An FBI sting stung 47 reputed members and associates of the Gambino, Luchese, and DeCalvacante organized crime families Jan. 23. They face charges ranging from racketeering to drug dealing. James Kallstrom, head of the FBI's New York office, said his undercover agents had been running a social club in Brooklyn where "mobsters would come to meet and plan details of the criminal activity." Investigators have it all on videotape.
The depravity of man
Two New Jersey teenagers, charged in the shaking and beating death of their newborn son, were freed on bail Jan. 21. Brian Peterson and Amy Grossberg were jailed in mid-November, hours after Miss Grossberg gave birth in a Delaware hotel a few blocks from her college dormitory. The two teens have been fitted with electronic monitoring devices and ordered to stay at their parents' homes. They face charges of first-degree murder. A Pennsylvania man, convicted of trying to push his nine-year-old deaf daughter in front an oncoming truck so he could could collect her life insurance, was sentenced Jan. 21 to multiple prison terms. David Crist also faces charges of trying to electrocute his four-year-old daughter. In Maryland, a 17-year-old boy who admitted stabbing and bludgeoning his sleeping family to death was sentenced to 90 years in prison. Michael Fisher said in a confession that he just "snapped." "It was like I tried to stop, but I couldn't," he said.
Next year, in Jerusalem?
Wearing his trademark khaki uniform and black-and-white kaffiyeh, Palestinian leader Yasser Arafat returned to Hebron in triumph Jan. 19, two days after Israel turned over most of the historically rich West Bank city to Palestinian rule. Mr. Arafat, addressing some 60,000 ecstatic Palestinians from the balcony of the former Israeli military headquarters in Hebron, proclaimed the city "liberated" after 30 years of Israeli occupation stemming from the 1967 Middle East War. "Hebron is a step toward what comes after," he said, "the establishment of our Palestinian state.... We will continue to Jerusalem." As he spoke, however, Israeli Prime Minister Benjamin Netanyahu appeared on American television explaining how he was "forced" into the Hebron deal under agreements signed by Israel's previous Labor government. Now that Hebron has been resolved, he said, Israel is expecting "reciprocity" from the Palestinians--including "annulling the PLO charter that calls for Israel's destruction." As for Mr. Arafat's desire for a Palestinian capital in Arab East Jerusalem, Mr. Netanyahu said: "He can seek all he wants. We are not going to re-divide Jerusalem."
"Misguided and damaging"
Residents of Hong Kong are growing increasingly worried about their future as the July 1 deadline approaches for the British to hand the territory back over to China. On Jan. 19, a Chinese panel in Beijing proposed repealing Hong Kong's bill of rights and issuing restrictions on protests, free association, and privacy. Chris Patten, the territory's British governor, characterized the proposals as "misguided and damaging," and he called on the man who will be Hong Kong's new leader to reject them. But in a Jan. 23 speech, Tung Chee-hwa, a shipping magnate chosen by Beijing to be the territory's first administrator under reestablished Chinese rule, said he supported repeal of the civil rights laws. Individual rights, he said, need to subjugated for "the good of the public at large." Two days later, Beijing hosted the first meeting of its hand-picked Hong Kong legislature. The current legislature, elected under recent reforms that give average citizens greater representation, will be disbanded as soon as China assumes control.

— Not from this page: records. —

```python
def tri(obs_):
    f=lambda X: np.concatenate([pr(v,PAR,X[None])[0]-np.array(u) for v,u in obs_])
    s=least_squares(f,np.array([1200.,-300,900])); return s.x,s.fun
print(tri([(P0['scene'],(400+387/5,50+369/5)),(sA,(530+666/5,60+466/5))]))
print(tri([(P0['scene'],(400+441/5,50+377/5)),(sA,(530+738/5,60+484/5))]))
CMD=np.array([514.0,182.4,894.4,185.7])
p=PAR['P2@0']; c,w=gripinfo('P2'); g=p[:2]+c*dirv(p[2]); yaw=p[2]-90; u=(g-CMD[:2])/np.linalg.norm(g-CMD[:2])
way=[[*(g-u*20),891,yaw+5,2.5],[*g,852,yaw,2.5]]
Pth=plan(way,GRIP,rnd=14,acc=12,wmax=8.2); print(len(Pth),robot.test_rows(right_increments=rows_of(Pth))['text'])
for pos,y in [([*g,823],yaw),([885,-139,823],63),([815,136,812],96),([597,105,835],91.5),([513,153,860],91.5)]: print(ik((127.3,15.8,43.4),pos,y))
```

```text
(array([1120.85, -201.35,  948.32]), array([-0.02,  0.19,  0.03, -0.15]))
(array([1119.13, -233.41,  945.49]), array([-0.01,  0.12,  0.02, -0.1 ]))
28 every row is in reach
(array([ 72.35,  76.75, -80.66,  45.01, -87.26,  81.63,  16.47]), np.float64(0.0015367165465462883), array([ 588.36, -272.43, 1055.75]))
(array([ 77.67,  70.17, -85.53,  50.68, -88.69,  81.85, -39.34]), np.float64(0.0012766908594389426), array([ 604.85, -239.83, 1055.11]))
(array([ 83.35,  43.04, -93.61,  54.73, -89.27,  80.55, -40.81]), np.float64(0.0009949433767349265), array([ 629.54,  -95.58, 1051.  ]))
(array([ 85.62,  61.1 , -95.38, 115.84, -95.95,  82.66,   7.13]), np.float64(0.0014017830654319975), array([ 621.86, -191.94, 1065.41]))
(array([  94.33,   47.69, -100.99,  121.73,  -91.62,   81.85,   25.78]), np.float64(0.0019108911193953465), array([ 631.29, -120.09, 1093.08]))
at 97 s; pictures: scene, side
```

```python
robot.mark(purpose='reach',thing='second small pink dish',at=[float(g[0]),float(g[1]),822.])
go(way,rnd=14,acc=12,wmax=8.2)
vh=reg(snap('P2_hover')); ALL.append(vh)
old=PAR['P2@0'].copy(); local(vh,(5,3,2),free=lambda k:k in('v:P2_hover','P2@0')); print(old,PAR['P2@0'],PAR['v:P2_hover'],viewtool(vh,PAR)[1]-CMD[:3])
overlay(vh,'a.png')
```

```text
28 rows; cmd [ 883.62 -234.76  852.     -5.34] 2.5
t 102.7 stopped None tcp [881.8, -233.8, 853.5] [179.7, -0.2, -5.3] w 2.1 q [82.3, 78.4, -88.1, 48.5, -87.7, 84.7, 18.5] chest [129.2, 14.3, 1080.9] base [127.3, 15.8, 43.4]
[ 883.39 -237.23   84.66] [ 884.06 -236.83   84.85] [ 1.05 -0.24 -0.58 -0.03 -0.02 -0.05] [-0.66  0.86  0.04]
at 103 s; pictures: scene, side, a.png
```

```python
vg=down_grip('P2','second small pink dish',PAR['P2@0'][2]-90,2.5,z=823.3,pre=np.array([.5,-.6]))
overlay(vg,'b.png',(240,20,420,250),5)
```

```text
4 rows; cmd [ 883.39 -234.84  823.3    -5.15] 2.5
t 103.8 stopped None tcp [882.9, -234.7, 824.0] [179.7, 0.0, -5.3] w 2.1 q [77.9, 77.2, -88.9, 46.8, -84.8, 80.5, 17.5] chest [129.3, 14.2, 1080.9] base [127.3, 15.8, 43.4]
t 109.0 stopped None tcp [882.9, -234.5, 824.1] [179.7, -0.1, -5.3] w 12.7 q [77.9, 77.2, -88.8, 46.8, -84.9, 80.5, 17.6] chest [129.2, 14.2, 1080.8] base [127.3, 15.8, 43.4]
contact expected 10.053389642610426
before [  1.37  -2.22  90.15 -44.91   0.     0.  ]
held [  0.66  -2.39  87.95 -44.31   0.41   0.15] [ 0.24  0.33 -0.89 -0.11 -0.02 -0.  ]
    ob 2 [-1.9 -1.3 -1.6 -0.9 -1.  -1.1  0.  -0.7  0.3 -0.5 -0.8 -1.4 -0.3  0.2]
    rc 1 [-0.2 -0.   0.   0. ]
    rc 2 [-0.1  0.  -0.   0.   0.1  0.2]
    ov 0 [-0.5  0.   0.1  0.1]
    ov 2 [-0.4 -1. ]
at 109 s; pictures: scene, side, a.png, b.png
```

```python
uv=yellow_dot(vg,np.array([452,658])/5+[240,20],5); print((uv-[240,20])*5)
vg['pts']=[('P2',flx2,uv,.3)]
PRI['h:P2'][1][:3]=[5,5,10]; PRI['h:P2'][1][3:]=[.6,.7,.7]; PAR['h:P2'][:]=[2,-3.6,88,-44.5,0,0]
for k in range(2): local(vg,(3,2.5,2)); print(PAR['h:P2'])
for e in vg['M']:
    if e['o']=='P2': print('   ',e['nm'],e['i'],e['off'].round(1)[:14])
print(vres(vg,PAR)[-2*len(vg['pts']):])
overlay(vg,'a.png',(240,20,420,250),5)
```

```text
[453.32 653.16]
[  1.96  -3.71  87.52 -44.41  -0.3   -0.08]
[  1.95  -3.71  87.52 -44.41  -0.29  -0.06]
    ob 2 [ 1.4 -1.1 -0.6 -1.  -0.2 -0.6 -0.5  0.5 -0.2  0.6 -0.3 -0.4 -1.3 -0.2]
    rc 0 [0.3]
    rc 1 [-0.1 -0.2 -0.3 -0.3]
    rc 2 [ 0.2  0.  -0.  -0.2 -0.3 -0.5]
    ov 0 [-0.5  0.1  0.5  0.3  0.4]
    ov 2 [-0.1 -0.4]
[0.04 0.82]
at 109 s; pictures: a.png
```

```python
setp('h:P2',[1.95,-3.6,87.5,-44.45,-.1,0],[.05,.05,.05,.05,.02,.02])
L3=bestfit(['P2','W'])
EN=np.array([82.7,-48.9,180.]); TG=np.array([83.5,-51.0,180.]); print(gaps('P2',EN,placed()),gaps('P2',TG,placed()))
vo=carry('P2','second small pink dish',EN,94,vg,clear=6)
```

Elementary, my dear Yeltsin
In Russia, an ailing President Boris Yeltsin survived a parliamentary attempt to oust him from power, but Yeltsin opponents say they will try again. Mr. Yeltsin, who underwent heart surgery late last year, is now recovering from what his doctors say is "an elementary case of pneumonia." Viktor Ilyukhin, a hard-line Communist Party member who sponsored the resolution calling for Mr. Yeltsin to step down, complained that "the president has been to the Kremlin only four times over the last eight months."
Floating temple
American balloonist Steve Fossett, hoping to circle the world nonstop, didn't make it--but before being forced down by a lack of fuel he did break the record for the longest time aloft in a balloon. The 52-year-old securities trader, who took off from St. Louis Jan. 13, touched down a week later in Nunkhar, India. Some villagers mistook the balloon for a floating temple and thought Mr. Fossett was a human incarnation of their monkey god, Hanuman.
Please wait while we load the latest comments...
Comments
Please register, subscribe, or log in to comment on this article.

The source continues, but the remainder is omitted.